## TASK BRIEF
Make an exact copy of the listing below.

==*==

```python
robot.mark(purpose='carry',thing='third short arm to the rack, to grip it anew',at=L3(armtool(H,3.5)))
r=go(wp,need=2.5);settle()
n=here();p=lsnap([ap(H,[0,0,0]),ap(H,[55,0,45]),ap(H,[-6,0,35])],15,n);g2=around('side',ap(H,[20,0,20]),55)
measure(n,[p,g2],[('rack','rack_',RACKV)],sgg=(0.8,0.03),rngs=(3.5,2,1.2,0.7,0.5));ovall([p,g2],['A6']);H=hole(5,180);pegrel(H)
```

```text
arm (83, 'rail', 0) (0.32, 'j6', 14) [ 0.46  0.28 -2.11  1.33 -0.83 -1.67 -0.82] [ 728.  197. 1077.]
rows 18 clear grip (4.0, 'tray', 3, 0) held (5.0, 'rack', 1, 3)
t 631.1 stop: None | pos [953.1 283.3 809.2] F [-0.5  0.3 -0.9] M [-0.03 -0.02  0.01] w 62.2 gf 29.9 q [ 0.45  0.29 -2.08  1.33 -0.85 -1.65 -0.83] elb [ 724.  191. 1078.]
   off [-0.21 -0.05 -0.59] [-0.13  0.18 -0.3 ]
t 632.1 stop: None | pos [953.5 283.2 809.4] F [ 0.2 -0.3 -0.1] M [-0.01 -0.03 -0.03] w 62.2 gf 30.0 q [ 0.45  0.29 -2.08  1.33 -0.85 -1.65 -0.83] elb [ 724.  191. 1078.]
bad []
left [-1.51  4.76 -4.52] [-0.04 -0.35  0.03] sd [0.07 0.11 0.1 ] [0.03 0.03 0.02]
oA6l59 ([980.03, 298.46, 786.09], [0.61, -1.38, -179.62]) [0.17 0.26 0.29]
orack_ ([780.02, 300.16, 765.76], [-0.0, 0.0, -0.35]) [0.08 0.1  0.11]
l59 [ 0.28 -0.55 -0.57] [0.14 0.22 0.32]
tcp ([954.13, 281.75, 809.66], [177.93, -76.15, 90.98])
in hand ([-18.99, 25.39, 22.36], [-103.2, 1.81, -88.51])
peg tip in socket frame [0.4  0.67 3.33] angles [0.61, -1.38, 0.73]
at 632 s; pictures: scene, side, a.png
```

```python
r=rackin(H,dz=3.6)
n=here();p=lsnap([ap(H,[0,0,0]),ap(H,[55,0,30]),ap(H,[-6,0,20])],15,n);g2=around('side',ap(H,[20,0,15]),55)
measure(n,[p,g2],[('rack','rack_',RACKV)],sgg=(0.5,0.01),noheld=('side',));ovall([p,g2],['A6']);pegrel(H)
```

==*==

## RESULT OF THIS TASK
```python
robot.mark(purpose='carry',thing='third short arm to the rack, to grip it anew',at=L3(armtool(H,3.5)))
r=go(wp,need=2.5);settle()
n=here();p=lsnap([ap(H,[0,0,0]),ap(H,[55,0,45]),ap(H,[-6,0,35])],15,n);g2=around('side',ap(H,[20,0,20]),55)
measure(n,[p,g2],[('rack','rack_',RACKV)],sgg=(0.8,0.03),rngs=(3.5,2,1.2,0.7,0.5));ovall([p,g2],['A6']);H=hole(5,180);pegrel(H)
```

```text
arm (83, 'rail', 0) (0.32, 'j6', 14) [ 0.46  0.28 -2.11  1.33 -0.83 -1.67 -0.82] [ 728.  197. 1077.]
rows 18 clear grip (4.0, 'tray', 3, 0) held (5.0, 'rack', 1, 3)
t 631.1 stop: None | pos [953.1 283.3 809.2] F [-0.5  0.3 -0.9] M [-0.03 -0.02  0.01] w 62.2 gf 29.9 q [ 0.45  0.29 -2.08  1.33 -0.85 -1.65 -0.83] elb [ 724.  191. 1078.]
   off [-0.21 -0.05 -0.59] [-0.13  0.18 -0.3 ]
t 632.1 stop: None | pos [953.5 283.2 809.4] F [ 0.2 -0.3 -0.1] M [-0.01 -0.03 -0.03] w 62.2 gf 30.0 q [ 0.45  0.29 -2.08  1.33 -0.85 -1.65 -0.83] elb [ 724.  191. 1078.]
bad []
left [-1.51  4.76 -4.52] [-0.04 -0.35  0.03] sd [0.07 0.11 0.1 ] [0.03 0.03 0.02]
oA6l59 ([980.03, 298.46, 786.09], [0.61, -1.38, -179.62]) [0.17 0.26 0.29]
orack_ ([780.02, 300.16, 765.76], [-0.0, 0.0, -0.35]) [0.08 0.1  0.11]
l59 [ 0.28 -0.55 -0.57] [0.14 0.22 0.32]
tcp ([954.13, 281.75, 809.66], [177.93, -76.15, 90.98])
in hand ([-18.99, 25.39, 22.36], [-103.2, 1.81, -88.51])
peg tip in socket frame [0.4  0.67 3.33] angles [0.61, -1.38, 0.73]
at 632 s; pictures: scene, side, a.png
```

```python
r=rackin(H,dz=3.6)
n=here();p=lsnap([ap(H,[0,0,0]),ap(H,[55,0,30]),ap(H,[-6,0,20])],15,n);g2=around('side',ap(H,[20,0,15]),55)
measure(n,[p,g2],[('rack','rack_',RACKV)],sgg=(0.5,0.01),noheld=('side',));ovall([p,g2],['A6']);pegrel(H)
```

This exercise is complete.